Wait for one or more async functions to be done.

Installation

npm install --save ondone

API

var ondone = require('ondone');
tasks = ondone(tasks, doneFn);

ondone accepts an array of tasks and a done function (doneFn). It returns an array of functions that can be passed to any async execution engine (like miniq or async.js).
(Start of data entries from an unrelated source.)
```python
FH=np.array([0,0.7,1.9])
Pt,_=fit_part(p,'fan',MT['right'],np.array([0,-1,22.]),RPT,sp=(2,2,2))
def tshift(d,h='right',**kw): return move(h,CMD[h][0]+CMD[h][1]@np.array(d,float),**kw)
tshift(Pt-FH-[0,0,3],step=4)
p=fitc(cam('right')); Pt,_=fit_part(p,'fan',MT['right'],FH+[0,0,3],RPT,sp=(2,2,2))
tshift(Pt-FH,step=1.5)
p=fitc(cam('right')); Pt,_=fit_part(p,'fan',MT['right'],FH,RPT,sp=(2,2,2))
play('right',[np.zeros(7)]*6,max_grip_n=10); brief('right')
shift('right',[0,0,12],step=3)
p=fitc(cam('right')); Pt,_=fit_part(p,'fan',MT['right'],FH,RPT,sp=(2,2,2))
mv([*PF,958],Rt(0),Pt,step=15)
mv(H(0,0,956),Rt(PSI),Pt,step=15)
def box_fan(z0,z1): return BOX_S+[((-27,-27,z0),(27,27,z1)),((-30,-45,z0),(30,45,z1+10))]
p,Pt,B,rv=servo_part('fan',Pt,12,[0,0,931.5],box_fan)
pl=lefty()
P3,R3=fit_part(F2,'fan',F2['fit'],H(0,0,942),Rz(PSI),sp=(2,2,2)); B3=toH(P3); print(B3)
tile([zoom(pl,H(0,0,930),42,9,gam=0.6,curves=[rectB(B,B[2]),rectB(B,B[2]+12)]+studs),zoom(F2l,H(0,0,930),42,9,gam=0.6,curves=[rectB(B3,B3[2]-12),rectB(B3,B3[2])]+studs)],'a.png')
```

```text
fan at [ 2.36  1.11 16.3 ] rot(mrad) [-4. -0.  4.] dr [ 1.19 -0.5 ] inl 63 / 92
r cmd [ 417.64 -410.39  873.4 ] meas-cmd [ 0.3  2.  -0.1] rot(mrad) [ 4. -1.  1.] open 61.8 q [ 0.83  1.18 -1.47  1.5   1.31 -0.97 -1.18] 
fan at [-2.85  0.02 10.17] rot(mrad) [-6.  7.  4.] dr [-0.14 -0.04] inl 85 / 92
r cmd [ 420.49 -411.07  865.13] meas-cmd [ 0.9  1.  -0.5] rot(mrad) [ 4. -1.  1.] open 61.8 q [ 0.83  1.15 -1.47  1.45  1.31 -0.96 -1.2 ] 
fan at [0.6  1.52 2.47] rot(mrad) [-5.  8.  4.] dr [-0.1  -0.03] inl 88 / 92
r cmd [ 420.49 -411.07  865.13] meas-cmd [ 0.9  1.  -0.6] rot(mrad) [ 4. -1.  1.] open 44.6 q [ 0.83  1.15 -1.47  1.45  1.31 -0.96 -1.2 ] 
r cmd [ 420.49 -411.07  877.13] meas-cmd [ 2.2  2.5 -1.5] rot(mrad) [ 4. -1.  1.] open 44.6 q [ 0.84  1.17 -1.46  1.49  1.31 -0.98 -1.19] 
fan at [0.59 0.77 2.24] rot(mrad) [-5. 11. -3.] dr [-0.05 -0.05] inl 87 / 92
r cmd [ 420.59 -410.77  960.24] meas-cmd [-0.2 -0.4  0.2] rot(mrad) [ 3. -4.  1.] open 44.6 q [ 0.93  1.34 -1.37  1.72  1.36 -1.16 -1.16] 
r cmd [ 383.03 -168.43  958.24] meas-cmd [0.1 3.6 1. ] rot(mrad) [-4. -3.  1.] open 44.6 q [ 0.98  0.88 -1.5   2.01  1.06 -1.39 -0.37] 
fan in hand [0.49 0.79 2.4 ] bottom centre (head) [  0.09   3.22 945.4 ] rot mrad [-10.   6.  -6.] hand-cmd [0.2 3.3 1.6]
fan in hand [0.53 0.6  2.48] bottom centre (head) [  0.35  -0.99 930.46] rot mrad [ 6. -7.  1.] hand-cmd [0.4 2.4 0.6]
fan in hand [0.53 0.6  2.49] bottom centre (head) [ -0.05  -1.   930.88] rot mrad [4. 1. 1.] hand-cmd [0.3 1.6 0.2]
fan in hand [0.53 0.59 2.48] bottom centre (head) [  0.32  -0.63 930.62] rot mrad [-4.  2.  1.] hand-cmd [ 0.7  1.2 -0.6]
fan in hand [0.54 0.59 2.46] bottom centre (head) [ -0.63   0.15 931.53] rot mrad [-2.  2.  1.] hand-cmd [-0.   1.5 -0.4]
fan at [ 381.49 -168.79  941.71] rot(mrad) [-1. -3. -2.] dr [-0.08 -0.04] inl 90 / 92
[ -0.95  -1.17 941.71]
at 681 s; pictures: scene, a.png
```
It adds the following functionality:

  • once all of the tasks have completed, the done function is called (with no error or result argument)
  • if any of the tasks returns an error:
    • the done function is called with the error
    • the other tasks passed in the same array will be cancelled (will become no-ops)
  • if the done function to any callback is called twice, an error is thrown

In short, this is "waiting for tasks to complete" portion of async execution without the actual task execution logic. It helps keep async runners smaller (ondone is ~1000 bytes unminified) while allowing them to support more flexible task batching.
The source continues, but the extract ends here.